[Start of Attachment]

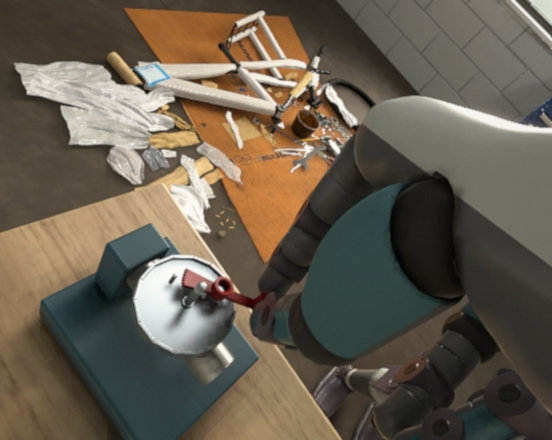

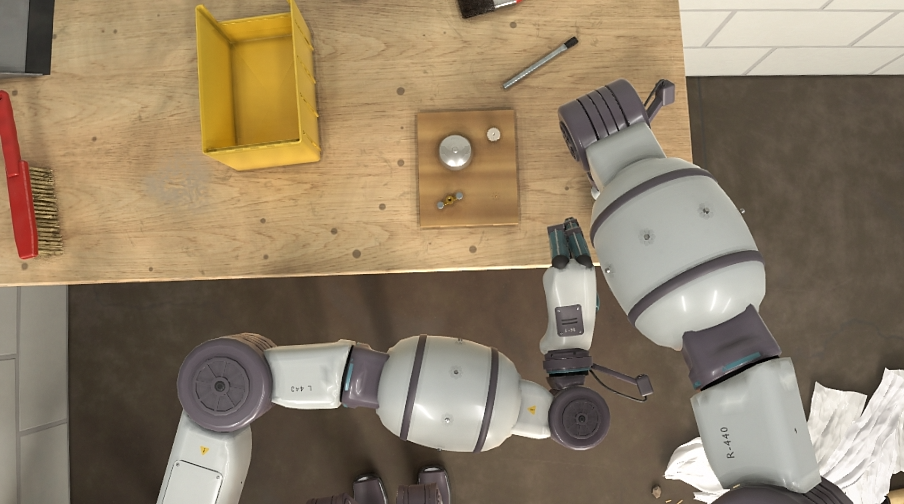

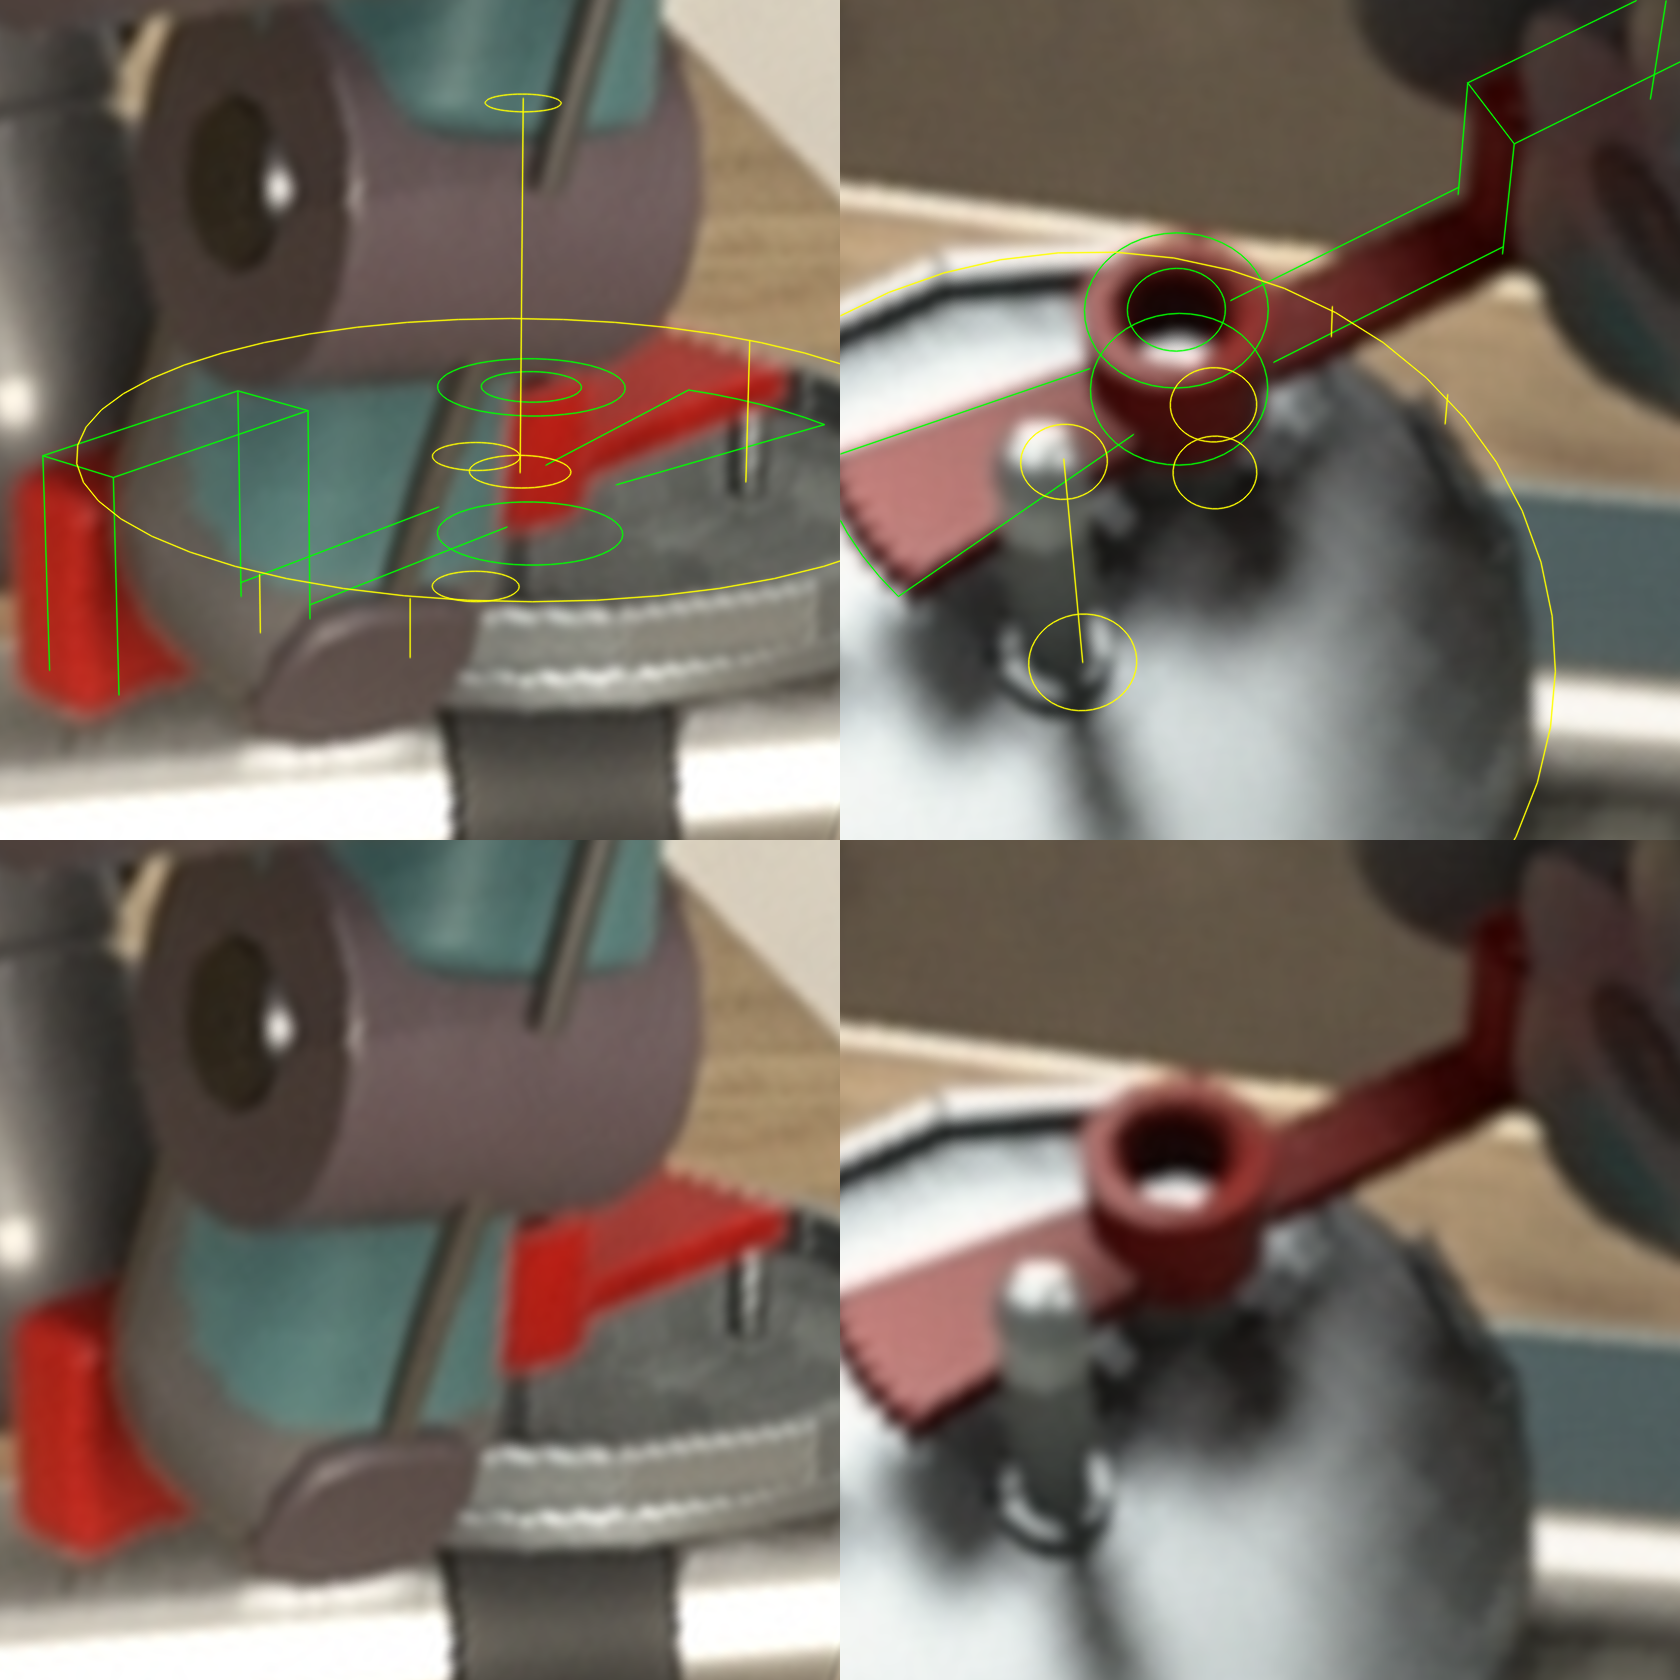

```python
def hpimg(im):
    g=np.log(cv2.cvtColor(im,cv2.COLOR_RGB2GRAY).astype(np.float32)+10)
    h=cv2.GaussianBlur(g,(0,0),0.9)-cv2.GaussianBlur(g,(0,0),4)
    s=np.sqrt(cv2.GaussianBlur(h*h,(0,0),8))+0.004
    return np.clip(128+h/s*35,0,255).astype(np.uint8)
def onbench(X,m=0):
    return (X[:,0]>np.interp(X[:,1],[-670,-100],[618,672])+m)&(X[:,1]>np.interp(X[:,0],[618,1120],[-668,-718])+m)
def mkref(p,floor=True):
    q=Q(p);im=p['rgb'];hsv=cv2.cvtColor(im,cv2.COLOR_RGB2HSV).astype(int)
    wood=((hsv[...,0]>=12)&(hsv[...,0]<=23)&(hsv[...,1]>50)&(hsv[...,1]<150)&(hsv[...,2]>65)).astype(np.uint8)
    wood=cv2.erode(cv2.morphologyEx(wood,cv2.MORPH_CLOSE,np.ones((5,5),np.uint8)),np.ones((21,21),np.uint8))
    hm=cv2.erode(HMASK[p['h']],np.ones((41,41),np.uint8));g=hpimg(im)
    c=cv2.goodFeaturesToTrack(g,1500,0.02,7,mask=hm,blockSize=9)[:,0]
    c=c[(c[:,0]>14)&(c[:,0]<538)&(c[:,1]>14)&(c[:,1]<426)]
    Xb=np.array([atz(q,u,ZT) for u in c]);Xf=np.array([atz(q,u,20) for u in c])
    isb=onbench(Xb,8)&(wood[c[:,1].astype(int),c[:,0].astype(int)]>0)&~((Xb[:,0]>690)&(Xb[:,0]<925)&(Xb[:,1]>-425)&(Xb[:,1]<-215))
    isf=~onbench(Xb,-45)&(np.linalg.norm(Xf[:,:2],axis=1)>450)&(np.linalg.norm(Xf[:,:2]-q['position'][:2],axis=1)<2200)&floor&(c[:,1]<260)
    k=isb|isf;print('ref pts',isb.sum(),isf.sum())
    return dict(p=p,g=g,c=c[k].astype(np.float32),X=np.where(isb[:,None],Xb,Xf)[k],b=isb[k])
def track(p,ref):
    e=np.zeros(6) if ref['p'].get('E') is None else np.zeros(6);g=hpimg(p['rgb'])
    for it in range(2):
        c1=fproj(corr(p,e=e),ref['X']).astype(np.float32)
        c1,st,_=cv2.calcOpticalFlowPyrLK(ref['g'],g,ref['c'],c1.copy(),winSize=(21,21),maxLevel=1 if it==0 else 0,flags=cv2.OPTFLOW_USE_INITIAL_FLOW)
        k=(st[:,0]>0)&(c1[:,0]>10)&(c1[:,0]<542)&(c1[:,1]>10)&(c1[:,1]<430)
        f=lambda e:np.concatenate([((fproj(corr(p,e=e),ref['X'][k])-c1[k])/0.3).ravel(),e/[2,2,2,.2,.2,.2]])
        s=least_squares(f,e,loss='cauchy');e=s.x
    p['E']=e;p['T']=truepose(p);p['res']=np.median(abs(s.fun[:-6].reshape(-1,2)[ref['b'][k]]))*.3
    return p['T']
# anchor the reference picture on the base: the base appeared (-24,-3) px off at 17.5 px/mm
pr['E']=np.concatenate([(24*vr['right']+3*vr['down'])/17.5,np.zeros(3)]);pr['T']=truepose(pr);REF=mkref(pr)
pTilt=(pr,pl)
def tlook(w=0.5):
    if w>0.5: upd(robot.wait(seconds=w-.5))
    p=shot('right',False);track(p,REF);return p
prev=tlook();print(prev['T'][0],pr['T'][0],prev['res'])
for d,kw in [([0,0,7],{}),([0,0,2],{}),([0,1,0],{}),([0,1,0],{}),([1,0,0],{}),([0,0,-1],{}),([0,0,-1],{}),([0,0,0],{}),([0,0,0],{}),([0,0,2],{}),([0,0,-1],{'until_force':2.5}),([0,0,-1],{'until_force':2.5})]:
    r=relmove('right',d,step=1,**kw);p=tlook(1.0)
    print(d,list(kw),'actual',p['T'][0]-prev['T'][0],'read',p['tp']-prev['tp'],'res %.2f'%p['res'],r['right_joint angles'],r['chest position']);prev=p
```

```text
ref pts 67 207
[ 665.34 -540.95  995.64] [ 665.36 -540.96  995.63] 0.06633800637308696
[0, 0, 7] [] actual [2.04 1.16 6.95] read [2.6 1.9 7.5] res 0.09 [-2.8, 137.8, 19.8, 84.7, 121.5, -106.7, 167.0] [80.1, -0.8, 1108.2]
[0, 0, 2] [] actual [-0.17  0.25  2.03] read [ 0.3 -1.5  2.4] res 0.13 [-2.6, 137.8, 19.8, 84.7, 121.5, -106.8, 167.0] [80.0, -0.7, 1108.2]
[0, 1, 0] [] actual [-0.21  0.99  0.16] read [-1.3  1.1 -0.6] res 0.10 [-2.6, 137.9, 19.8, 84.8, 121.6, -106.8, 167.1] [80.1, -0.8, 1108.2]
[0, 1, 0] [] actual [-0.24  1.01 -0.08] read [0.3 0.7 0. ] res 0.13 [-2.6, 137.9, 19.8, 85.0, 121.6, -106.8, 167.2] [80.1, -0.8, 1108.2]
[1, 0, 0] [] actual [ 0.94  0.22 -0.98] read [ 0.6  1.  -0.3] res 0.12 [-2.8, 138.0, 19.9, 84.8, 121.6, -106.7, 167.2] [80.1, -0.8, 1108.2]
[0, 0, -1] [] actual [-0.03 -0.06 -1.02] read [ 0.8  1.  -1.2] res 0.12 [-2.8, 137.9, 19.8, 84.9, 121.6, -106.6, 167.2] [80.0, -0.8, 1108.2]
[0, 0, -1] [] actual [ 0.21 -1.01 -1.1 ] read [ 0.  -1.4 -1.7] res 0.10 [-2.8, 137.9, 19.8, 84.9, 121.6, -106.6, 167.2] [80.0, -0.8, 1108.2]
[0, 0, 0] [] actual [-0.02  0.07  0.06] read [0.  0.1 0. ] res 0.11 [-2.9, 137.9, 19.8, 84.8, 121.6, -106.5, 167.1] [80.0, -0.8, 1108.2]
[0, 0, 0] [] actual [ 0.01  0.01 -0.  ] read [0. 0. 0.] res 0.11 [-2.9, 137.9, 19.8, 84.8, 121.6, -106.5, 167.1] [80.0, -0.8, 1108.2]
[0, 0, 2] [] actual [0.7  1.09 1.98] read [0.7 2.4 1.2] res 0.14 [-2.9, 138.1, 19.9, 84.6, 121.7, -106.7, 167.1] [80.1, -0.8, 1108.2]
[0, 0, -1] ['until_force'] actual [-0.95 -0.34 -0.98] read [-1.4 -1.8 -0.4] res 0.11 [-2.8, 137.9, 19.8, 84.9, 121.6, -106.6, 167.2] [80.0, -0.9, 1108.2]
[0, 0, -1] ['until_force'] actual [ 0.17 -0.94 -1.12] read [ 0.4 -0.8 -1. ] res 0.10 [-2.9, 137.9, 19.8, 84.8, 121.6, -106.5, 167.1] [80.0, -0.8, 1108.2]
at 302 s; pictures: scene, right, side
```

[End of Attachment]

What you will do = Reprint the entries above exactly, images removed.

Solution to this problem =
```python
def hpimg(im):
    g=np.log(cv2.cvtColor(im,cv2.COLOR_RGB2GRAY).astype(np.float32)+10)
    h=cv2.GaussianBlur(g,(0,0),0.9)-cv2.GaussianBlur(g,(0,0),4)
    s=np.sqrt(cv2.GaussianBlur(h*h,(0,0),8))+0.004
    return np.clip(128+h/s*35,0,255).astype(np.uint8)
def onbench(X,m=0):
    return (X[:,0]>np.interp(X[:,1],[-670,-100],[618,672])+m)&(X[:,1]>np.interp(X[:,0],[618,1120],[-668,-718])+m)
def mkref(p,floor=True):
    q=Q(p);im=p['rgb'];hsv=cv2.cvtColor(im,cv2.COLOR_RGB2HSV).astype(int)
    wood=((hsv[...,0]>=12)&(hsv[...,0]<=23)&(hsv[...,1]>50)&(hsv[...,1]<150)&(hsv[...,2]>65)).astype(np.uint8)
    wood=cv2.erode(cv2.morphologyEx(wood,cv2.MORPH_CLOSE,np.ones((5,5),np.uint8)),np.ones((21,21),np.uint8))
    hm=cv2.erode(HMASK[p['h']],np.ones((41,41),np.uint8));g=hpimg(im)
    c=cv2.goodFeaturesToTrack(g,1500,0.02,7,mask=hm,blockSize=9)[:,0]
    c=c[(c[:,0]>14)&(c[:,0]<538)&(c[:,1]>14)&(c[:,1]<426)]
    Xb=np.array([atz(q,u,ZT) for u in c]);Xf=np.array([atz(q,u,20) for u in c])
    isb=onbench(Xb,8)&(wood[c[:,1].astype(int),c[:,0].astype(int)]>0)&~((Xb[:,0]>690)&(Xb[:,0]<925)&(Xb[:,1]>-425)&(Xb[:,1]<-215))
    isf=~onbench(Xb,-45)&(np.linalg.norm(Xf[:,:2],axis=1)>450)&(np.linalg.norm(Xf[:,:2]-q['position'][:2],axis=1)<2200)&floor&(c[:,1]<260)
    k=isb|isf;print('ref pts',isb.sum(),isf.sum())
    return dict(p=p,g=g,c=c[k].astype(np.float32),X=np.where(isb[:,None],Xb,Xf)[k],b=isb[k])
def track(p,ref):
    e=np.zeros(6) if ref['p'].get('E') is None else np.zeros(6);g=hpimg(p['rgb'])
    for it in range(2):
        c1=fproj(corr(p,e=e),ref['X']).astype(np.float32)
        c1,st,_=cv2.calcOpticalFlowPyrLK(ref['g'],g,ref['c'],c1.copy(),winSize=(21,21),maxLevel=1 if it==0 else 0,flags=cv2.OPTFLOW_USE_INITIAL_FLOW)
        k=(st[:,0]>0)&(c1[:,0]>10)&(c1[:,0]<542)&(c1[:,1]>10)&(c1[:,1]<430)
        f=lambda e:np.concatenate([((fproj(corr(p,e=e),ref['X'][k])-c1[k])/0.3).ravel(),e/[2,2,2,.2,.2,.2]])
        s=least_squares(f,e,loss='cauchy');e=s.x
    p['E']=e;p['T']=truepose(p);p['res']=np.median(abs(s.fun[:-6].reshape(-1,2)[ref['b'][k]]))*.3
    return p['T']
# anchor the reference picture on the base: the base appeared (-24,-3) px off at 17.5 px/mm
pr['E']=np.concatenate([(24*vr['right']+3*vr['down'])/17.5,np.zeros(3)]);pr['T']=truepose(pr);REF=mkref(pr)
pTilt=(pr,pl)
def tlook(w=0.5):
    if w>0.5: upd(robot.wait(seconds=w-.5))
    p=shot('right',False);track(p,REF);return p
prev=tlook();print(prev['T'][0],pr['T'][0],prev['res'])
for d,kw in [([0,0,7],{}),([0,0,2],{}),([0,1,0],{}),([0,1,0],{}),([1,0,0],{}),([0,0,-1],{}),([0,0,-1],{}),([0,0,0],{}),([0,0,0],{}),([0,0,2],{}),([0,0,-1],{'until_force':2.5}),([0,0,-1],{'until_force':2.5})]:
    r=relmove('right',d,step=1,**kw);p=tlook(1.0)
    print(d,list(kw),'actual',p['T'][0]-prev['T'][0],'read',p['tp']-prev['tp'],'res %.2f'%p['res'],r['right_joint angles'],r['chest position']);prev=p
```

```text
ref pts 67 207
[ 665.34 -540.95  995.64] [ 665.36 -540.96  995.63] 0.06633800637308696
[0, 0, 7] [] actual [2.04 1.16 6.95] read [2.6 1.9 7.5] res 0.09 [-2.8, 137.8, 19.8, 84.7, 121.5, -106.7, 167.0] [80.1, -0.8, 1108.2]
[0, 0, 2] [] actual [-0.17  0.25  2.03] read [ 0.3 -1.5  2.4] res 0.13 [-2.6, 137.8, 19.8, 84.7, 121.5, -106.8, 167.0] [80.0, -0.7, 1108.2]
[0, 1, 0] [] actual [-0.21  0.99  0.16] read [-1.3  1.1 -0.6] res 0.10 [-2.6, 137.9, 19.8, 84.8, 121.6, -106.8, 167.1] [80.1, -0.8, 1108.2]
[0, 1, 0] [] actual [-0.24  1.01 -0.08] read [0.3 0.7 0. ] res 0.13 [-2.6, 137.9, 19.8, 85.0, 121.6, -106.8, 167.2] [80.1, -0.8, 1108.2]
[1, 0, 0] [] actual [ 0.94  0.22 -0.98] read [ 0.6  1.  -0.3] res 0.12 [-2.8, 138.0, 19.9, 84.8, 121.6, -106.7, 167.2] [80.1, -0.8, 1108.2]
[0, 0, -1] [] actual [-0.03 -0.06 -1.02] read [ 0.8  1.  -1.2] res 0.12 [-2.8, 137.9, 19.8, 84.9, 121.6, -106.6, 167.2] [80.0, -0.8, 1108.2]
[0, 0, -1] [] actual [ 0.21 -1.01 -1.1 ] read [ 0.  -1.4 -1.7] res 0.10 [-2.8, 137.9, 19.8, 84.9, 121.6, -106.6, 167.2] [80.0, -0.8, 1108.2]
[0, 0, 0] [] actual [-0.02  0.07  0.06] read [0.  0.1 0. ] res 0.11 [-2.9, 137.9, 19.8, 84.8, 121.6, -106.5, 167.1] [80.0, -0.8, 1108.2]
[0, 0, 0] [] actual [ 0.01  0.01 -0.  ] read [0. 0. 0.] res 0.11 [-2.9, 137.9, 19.8, 84.8, 121.6, -106.5, 167.1] [80.0, -0.8, 1108.2]
[0, 0, 2] [] actual [0.7  1.09 1.98] read [0.7 2.4 1.2] res 0.14 [-2.9, 138.1, 19.9, 84.6, 121.7, -106.7, 167.1] [80.1, -0.8, 1108.2]
[0, 0, -1] ['until_force'] actual [-0.95 -0.34 -0.98] read [-1.4 -1.8 -0.4] res 0.11 [-2.8, 137.9, 19.8, 84.9, 121.6, -106.6, 167.2] [80.0, -0.9, 1108.2]
[0, 0, -1] ['until_force'] actual [ 0.17 -0.94 -1.12] read [ 0.4 -0.8 -1. ] res 0.10 [-2.9, 137.9, 19.8, 84.8, 121.6, -106.5, 167.1] [80.0, -0.8, 1108.2]
at 302 s; pictures: scene, right, side
```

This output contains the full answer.